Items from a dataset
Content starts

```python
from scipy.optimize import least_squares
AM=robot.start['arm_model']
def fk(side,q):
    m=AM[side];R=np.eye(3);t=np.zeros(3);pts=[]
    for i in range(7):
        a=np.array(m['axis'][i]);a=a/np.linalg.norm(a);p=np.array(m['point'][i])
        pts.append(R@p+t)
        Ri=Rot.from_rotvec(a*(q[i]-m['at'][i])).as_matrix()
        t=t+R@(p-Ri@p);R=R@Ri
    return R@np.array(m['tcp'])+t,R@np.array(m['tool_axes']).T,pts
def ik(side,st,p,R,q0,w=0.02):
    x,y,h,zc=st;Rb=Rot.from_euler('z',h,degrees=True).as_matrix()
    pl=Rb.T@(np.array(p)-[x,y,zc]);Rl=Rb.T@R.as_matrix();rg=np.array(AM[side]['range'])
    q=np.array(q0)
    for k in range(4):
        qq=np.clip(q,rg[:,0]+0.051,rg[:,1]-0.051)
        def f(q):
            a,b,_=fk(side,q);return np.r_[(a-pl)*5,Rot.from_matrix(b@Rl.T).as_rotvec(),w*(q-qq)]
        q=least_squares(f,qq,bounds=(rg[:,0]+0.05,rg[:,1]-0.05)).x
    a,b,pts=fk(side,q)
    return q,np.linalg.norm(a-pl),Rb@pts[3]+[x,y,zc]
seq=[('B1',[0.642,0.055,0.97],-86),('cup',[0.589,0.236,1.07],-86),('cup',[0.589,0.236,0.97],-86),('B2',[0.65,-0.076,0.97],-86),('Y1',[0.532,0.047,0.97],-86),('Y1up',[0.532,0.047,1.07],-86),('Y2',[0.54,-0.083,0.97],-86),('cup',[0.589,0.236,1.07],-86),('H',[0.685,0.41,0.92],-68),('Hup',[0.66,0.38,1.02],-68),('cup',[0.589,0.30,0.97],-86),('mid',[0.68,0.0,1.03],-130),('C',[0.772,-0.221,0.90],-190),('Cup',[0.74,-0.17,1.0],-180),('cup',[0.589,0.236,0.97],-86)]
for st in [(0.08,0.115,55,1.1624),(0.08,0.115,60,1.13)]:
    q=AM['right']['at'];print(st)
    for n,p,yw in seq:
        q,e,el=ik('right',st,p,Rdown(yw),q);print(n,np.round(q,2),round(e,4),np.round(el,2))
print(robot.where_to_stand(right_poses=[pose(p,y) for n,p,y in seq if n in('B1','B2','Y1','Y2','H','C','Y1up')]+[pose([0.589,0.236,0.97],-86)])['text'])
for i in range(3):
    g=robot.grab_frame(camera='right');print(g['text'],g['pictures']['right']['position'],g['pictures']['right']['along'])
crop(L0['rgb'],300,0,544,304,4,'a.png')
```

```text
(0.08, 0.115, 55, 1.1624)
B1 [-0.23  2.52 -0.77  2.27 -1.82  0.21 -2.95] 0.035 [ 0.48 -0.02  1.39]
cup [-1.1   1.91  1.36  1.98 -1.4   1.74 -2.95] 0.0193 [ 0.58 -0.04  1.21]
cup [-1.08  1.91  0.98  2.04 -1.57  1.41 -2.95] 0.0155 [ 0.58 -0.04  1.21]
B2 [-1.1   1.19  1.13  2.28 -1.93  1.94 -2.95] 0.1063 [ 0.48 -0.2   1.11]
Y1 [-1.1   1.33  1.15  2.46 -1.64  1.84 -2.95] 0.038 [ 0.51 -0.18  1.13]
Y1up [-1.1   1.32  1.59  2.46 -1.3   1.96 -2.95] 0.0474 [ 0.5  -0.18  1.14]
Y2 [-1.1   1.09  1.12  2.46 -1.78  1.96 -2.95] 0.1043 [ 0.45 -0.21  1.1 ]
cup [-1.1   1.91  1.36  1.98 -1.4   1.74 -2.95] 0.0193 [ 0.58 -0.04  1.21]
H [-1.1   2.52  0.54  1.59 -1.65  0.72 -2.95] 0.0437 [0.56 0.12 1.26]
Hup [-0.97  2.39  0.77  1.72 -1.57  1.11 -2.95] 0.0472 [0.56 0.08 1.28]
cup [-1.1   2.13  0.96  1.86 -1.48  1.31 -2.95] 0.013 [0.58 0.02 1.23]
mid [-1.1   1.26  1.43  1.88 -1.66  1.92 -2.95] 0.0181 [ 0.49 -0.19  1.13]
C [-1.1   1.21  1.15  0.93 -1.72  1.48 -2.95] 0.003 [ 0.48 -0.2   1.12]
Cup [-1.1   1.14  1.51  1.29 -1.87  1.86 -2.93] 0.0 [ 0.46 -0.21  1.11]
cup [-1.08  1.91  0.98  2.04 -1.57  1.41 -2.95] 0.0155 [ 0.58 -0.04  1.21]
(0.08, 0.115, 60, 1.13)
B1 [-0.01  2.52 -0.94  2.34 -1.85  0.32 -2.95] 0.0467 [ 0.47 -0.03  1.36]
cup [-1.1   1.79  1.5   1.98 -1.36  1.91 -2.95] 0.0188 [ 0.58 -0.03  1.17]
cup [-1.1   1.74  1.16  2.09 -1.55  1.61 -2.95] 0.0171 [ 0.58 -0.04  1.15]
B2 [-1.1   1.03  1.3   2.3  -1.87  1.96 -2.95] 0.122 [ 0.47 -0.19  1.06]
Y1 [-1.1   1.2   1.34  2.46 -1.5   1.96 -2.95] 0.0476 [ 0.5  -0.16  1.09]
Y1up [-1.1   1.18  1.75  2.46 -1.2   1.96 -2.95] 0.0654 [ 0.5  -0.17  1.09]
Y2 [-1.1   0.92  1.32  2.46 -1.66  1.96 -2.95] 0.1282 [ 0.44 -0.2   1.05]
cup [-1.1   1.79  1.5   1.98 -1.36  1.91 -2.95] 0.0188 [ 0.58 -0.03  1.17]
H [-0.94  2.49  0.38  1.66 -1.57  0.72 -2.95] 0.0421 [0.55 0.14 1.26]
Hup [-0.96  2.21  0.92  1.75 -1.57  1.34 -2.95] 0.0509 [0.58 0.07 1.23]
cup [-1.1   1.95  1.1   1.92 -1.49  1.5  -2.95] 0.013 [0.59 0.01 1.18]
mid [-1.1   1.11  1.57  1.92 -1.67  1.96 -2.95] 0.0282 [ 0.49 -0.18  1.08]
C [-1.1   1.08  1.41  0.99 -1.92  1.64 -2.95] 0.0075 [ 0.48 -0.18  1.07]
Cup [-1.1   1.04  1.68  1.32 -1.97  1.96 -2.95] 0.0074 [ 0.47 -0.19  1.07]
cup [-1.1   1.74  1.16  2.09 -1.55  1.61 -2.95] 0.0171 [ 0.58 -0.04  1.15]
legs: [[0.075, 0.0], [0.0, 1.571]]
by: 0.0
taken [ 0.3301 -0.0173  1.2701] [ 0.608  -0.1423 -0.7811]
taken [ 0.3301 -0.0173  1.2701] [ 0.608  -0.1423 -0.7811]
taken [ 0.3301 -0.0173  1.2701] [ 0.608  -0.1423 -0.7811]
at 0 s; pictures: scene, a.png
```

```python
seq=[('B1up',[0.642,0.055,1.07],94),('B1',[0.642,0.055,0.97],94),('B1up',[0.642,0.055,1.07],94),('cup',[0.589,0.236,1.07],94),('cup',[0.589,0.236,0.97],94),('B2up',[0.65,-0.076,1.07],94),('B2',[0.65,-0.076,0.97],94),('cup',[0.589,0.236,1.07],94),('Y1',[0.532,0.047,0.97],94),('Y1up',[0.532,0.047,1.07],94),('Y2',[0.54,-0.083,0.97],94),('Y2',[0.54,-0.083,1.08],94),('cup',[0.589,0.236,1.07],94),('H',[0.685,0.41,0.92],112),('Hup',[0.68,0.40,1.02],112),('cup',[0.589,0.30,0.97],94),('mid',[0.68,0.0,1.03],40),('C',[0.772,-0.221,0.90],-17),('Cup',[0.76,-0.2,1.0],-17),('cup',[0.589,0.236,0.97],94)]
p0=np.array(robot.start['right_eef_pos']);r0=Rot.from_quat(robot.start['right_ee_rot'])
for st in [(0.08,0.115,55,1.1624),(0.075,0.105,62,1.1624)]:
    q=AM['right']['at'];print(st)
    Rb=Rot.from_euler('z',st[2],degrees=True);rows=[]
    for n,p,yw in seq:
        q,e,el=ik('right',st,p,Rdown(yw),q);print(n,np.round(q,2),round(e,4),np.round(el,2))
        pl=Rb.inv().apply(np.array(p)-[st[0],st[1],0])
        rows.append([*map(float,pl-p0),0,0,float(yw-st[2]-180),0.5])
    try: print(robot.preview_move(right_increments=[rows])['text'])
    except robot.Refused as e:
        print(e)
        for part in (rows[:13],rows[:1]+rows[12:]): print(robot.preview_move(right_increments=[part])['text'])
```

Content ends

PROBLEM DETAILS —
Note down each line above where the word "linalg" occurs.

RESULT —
        a=np.array(m['axis'][i]);a=a/np.linalg.norm(a);p=np.array(m['point'][i])
    return q,np.linalg.norm(a-pl),Rb@pts[3]+[x,y,zc]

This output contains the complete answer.